The most difficult conversation you will ever have with your children

I think it is a natural human reaction to, once the decision has been made to separate, want to immediately take some action toward that plan, such as moving out, or talking to your children about plans for divorce. As understanding as that feeling is, I routinely encourage my clients to slow down, be deliberate, and make smart choices when it comes to these major decisions.

Talking to your children about plans for separation and divorce is probably one of the most difficult conversations you and your partner will have with your children. What follows is advice I routinely share with my clients as they prepare for this step.

1. Strategize with your partner on what the conversation looks like well prior to having the conversation.

Just like you would prepare for a presentation at work where you will be fielding questions from the audience, you and your partner need to prepare for this discussion with your children. You will want to be on the same page about how much detail, if any, regarding the reason for separation you will share (see information under #3 below for more information on this) and have a cohesive story-line to follow. Children will perceive if you and your partner are not on the same page and that will cause insecurity.

2. Don’t even think about starting this conversation until you and your partner have a clear game plan that you both see eye-to-eye on.
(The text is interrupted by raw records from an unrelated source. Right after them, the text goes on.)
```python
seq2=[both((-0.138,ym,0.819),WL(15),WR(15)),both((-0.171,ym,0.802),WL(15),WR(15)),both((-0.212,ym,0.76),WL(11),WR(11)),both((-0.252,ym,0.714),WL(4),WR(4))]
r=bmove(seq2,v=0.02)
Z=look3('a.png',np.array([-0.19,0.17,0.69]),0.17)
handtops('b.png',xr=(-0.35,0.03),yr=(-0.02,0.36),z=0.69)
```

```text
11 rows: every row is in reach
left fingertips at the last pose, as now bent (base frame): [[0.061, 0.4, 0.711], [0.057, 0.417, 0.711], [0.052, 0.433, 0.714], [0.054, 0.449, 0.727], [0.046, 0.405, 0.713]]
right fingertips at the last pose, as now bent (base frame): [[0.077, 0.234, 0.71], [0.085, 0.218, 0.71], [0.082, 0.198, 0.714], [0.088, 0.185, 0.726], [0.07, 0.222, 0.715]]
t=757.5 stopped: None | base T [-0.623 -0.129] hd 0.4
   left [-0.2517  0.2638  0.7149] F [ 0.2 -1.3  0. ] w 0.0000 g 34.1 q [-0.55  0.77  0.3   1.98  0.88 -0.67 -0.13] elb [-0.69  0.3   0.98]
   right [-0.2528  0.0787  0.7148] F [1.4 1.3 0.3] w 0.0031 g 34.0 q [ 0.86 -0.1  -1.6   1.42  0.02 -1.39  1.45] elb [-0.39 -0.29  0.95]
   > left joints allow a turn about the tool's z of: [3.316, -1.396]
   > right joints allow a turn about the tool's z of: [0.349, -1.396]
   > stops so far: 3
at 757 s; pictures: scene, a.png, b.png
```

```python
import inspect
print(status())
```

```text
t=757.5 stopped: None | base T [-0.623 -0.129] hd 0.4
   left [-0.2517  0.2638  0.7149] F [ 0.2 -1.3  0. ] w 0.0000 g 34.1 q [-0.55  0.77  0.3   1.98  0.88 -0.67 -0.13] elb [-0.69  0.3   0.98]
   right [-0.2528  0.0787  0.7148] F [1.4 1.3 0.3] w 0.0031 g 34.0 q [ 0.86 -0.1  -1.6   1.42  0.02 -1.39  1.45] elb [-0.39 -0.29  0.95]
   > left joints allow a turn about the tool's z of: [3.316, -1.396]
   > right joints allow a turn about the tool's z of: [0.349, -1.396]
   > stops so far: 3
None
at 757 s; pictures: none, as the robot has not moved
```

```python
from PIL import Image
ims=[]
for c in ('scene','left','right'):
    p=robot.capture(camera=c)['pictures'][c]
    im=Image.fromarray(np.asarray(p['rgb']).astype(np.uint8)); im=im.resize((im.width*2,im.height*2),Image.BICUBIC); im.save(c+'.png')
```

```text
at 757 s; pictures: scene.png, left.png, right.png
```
Naturally, your children are going to have questions about how your plans for separation will impact their daily lives and so it is essential that you have clear answers for those questions before having this conversation. You and your partner need to come across to your children as a unified force with a clear plan so that there is nothing for your child to worry about because you and your partner have it covered. Questions that you can probably expect from your children:

i. Why are you separating?
ii. Whose fault is it you are separating?
iii. Where will I live after separation?
iv. How often will I get to see you/the other parent?

No doubt, these are challenging questions, and if your answer for all or most of them is, “I don’t know” or “We will figure it out,” that is going to cause your children to feel uncomfortable with the lack of a clear path forward.

3. Seek professional advice from a therapist with experience working with families going through divorce for guidance on how to answer the difficult questions that will inevitably come your way. Trained child specialists are an excellent resource in this regard. A few pointers based on my experience:

It is never okay to place blame on your partner for causing or prompting the separation in this conversation. Step back and think about it – blaming your partner for causing the separation is about you and your feelings in your relationship with your partner, not about your children and reassuring them that everything will be okay through this major life transition. It is completely natural if you are not the one prompting the separation to want to point the finger at the other parent and place blame, to assure your children you are not the one wanting to break up the family unit. But doing so makes it apparent to your children that you and your partner are not, in fact, a unified force and instead, are at odds with one another. This may cause them to feel insecure and fearful about what the future holds for them, or worse, to feel that they must choose between the two of you.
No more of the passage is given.